Es la segunda etapa de interrupción en la trayectoria taurina de Ortega; ésta, voluntaria. Si Ortega se asomaba a la actualidad no era en actividades taurinas (como no sean las de los festivales benéficos), sino en preocupaciones intelectuales. Hasta que llega el momento en que la añoranza puede más que la voluntad, porque el corazón se conservaba mozo, aunque las sienes háyanse plateado. Y Ortega reaparece, al cabo de unos años, en Valencia.

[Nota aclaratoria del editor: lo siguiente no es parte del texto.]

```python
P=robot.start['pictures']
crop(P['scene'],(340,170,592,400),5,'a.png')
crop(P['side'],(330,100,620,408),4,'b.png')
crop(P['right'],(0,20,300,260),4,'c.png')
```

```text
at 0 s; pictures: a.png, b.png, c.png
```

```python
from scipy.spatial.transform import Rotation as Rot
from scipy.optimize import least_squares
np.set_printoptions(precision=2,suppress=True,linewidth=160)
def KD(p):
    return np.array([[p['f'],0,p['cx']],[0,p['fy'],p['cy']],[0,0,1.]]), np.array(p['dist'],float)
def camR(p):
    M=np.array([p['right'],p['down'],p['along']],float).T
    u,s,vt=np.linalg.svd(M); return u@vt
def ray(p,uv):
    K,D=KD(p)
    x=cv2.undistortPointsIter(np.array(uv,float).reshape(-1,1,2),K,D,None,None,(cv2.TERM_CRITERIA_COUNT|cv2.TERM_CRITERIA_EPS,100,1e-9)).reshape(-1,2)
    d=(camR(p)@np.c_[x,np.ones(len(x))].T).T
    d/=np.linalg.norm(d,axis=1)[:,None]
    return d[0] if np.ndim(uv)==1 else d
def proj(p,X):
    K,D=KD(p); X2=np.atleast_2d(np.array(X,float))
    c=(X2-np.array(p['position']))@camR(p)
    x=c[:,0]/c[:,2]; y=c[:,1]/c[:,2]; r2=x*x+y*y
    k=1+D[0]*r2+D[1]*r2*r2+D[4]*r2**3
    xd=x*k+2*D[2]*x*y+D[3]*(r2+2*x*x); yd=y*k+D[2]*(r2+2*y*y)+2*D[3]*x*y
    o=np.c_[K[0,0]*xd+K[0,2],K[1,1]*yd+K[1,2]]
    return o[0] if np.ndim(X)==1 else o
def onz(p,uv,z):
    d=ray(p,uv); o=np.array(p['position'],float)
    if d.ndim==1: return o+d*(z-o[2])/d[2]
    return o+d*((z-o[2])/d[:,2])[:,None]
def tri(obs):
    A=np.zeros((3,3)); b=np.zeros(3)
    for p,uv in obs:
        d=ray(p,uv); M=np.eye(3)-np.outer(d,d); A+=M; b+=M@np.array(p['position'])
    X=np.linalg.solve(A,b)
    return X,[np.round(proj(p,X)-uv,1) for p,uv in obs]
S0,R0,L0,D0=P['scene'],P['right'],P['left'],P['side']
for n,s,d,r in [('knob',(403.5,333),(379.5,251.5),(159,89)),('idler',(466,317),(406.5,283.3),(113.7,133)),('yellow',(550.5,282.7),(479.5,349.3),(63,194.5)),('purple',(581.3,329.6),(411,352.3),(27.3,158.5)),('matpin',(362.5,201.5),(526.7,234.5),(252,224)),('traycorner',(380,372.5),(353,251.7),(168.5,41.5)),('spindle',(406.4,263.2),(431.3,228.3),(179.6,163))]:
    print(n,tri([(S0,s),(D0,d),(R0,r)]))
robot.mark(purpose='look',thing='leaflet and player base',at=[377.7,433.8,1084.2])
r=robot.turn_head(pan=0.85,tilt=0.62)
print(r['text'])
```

Tuvimos ocasión de verle en San Sebastián en una corrida del mes de septiembre, en el año que se celebró en la capital donostiarra el I Festival Internacional de Cine; lo recordamos porque la corrida se organizó en homenaje a los asistentes al Festival que transcurrió por aquellos días. Los toros eran de Guardíola y tuvieron mucho que torear. Por coincidencia, también figuraba en aquel cartel Mario Cabré, incluido por su doble condición de torero y galán de cine, que había tenido su romance y todo con Ava Gardner; y Domingo Ortega aún no había rodado su “Tarde de toros”.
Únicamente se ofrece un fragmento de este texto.